Dost thou remember ever, for my sake,
When we two rowed upon the rock-bound lake?
How the wind-fretted waters blew their spray
About our brows like blossom-falls of May
One memorable day?

Dost thou remember the glad mouth that cried--
"Were it not sweet to die now side by side,
To lie together tangled in the deep
Close as the heart-beat to the heart--so keep
The everlasting sleep?"

Dost thou remember? Ah, such death as this
Had set the seal upon my heart's young bliss!
But, wrenched asunder, severed and apart,
Life knew a deadlier death: the blighting smart
Which only kills the heart.


The speaker in this poem states that a broken heart is worse than death; that is is, in fact, "a deadlier death" than death of the body. It is a poignant statment about the crushing sensation of being rejected by one who once claimed to love you intnesely, but now does not. The speaker's lover had "set the seal" of love on her young heart, but the seal was ripped open and her heart wounded by the lover's desertion.

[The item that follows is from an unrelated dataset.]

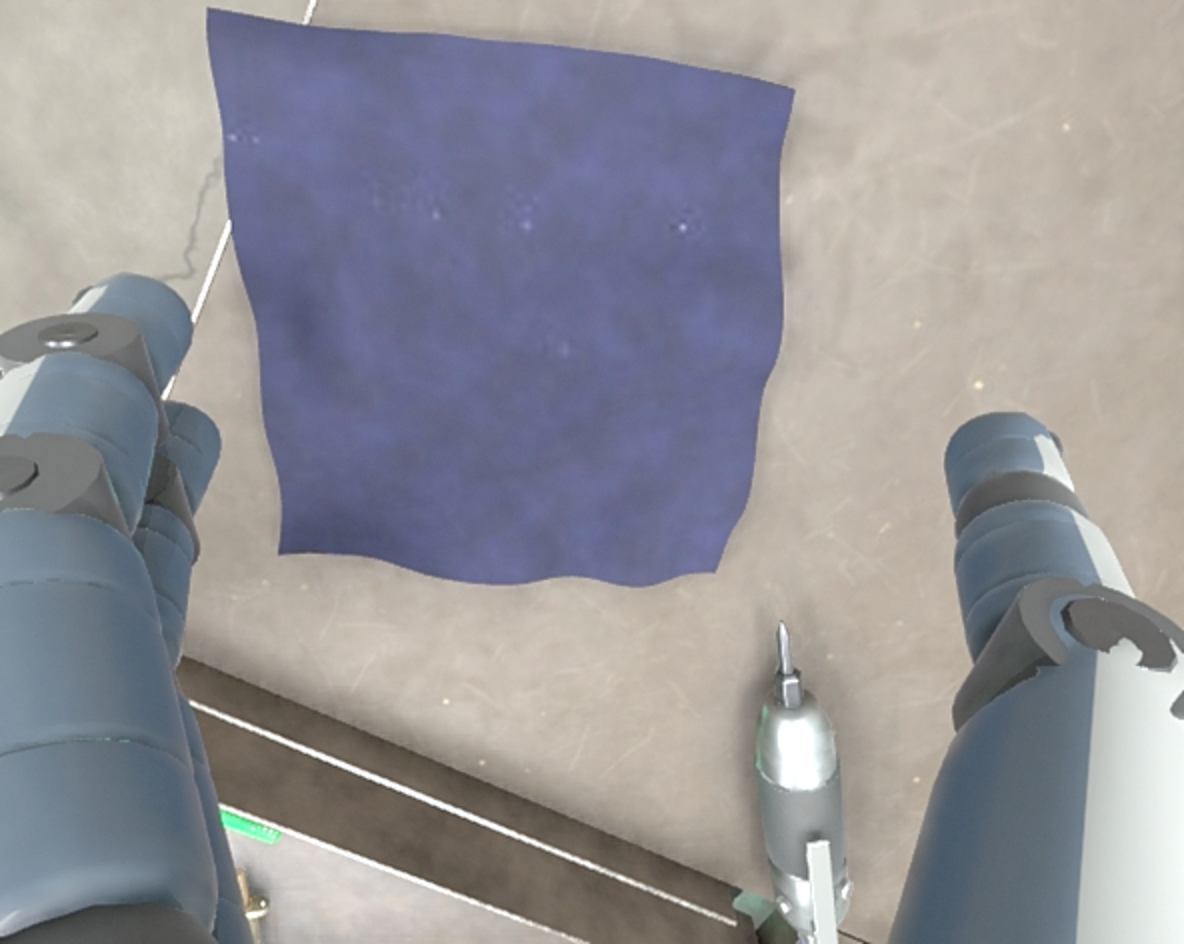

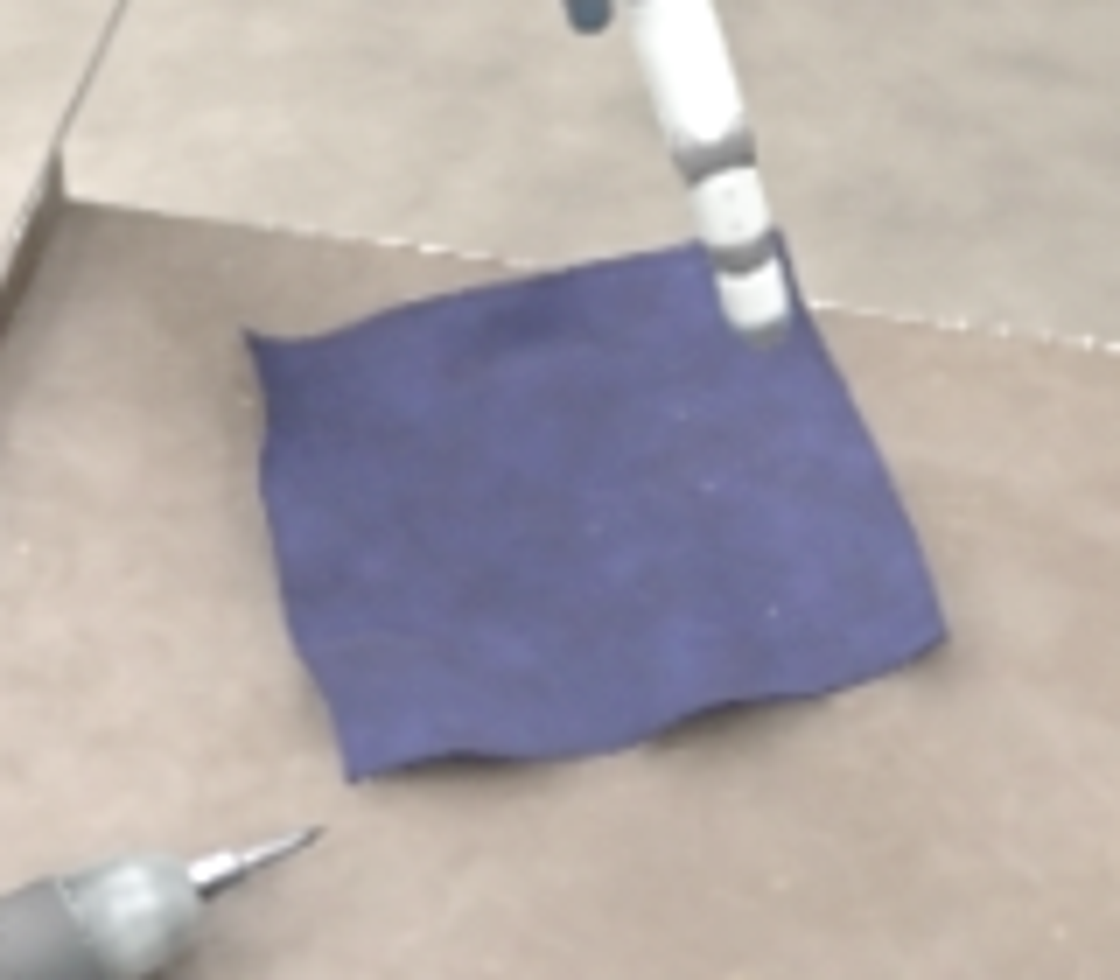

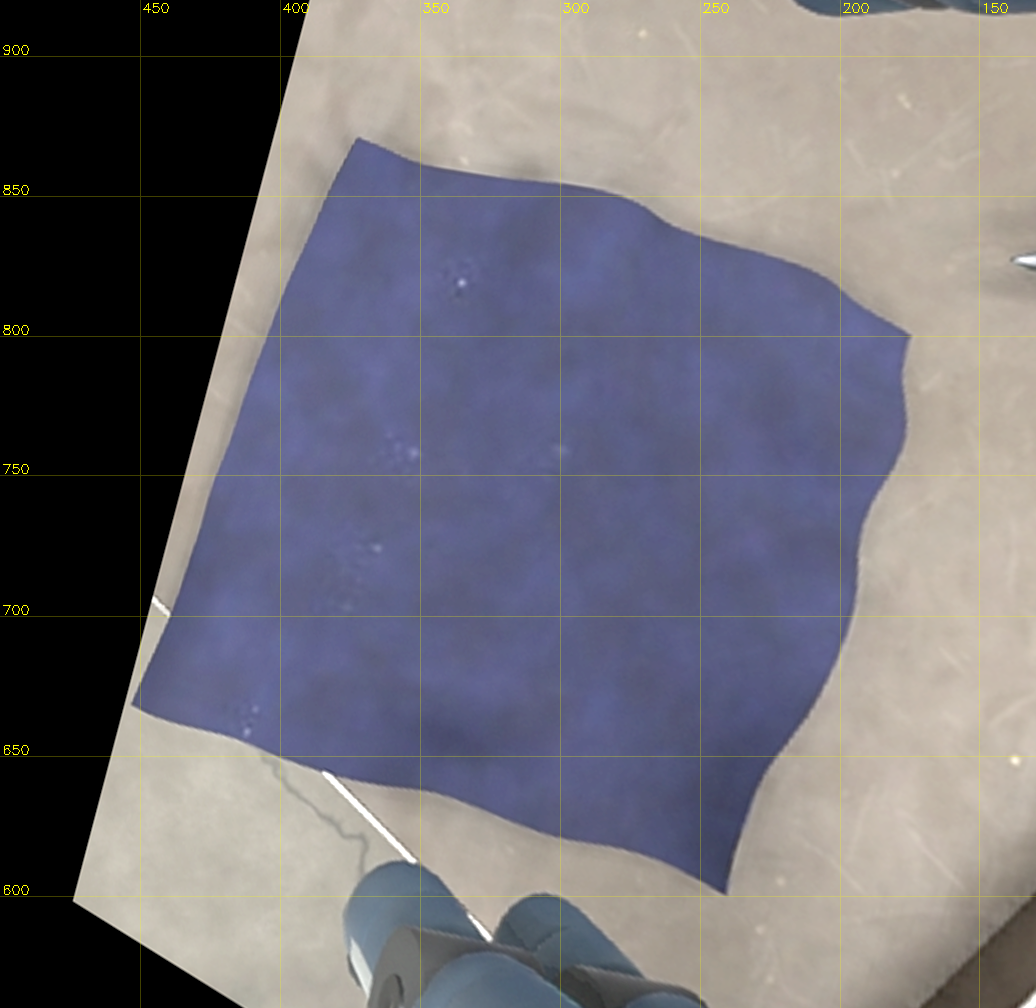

Because Blind was a fervent feminist and socialist who chose never to marry, I can't help searching for some irony in this poem. Was Blind, who had a great love for the standard male romantic poets, just creating her own sonnet about love and loss, in one of her last published works? It seems to me that is the case. It is not a political turning the tables on the sonnet form, but a participation in it, creating a beautiful, painful illustration of the feeling of love, abandonment, and grief.

Thoughts?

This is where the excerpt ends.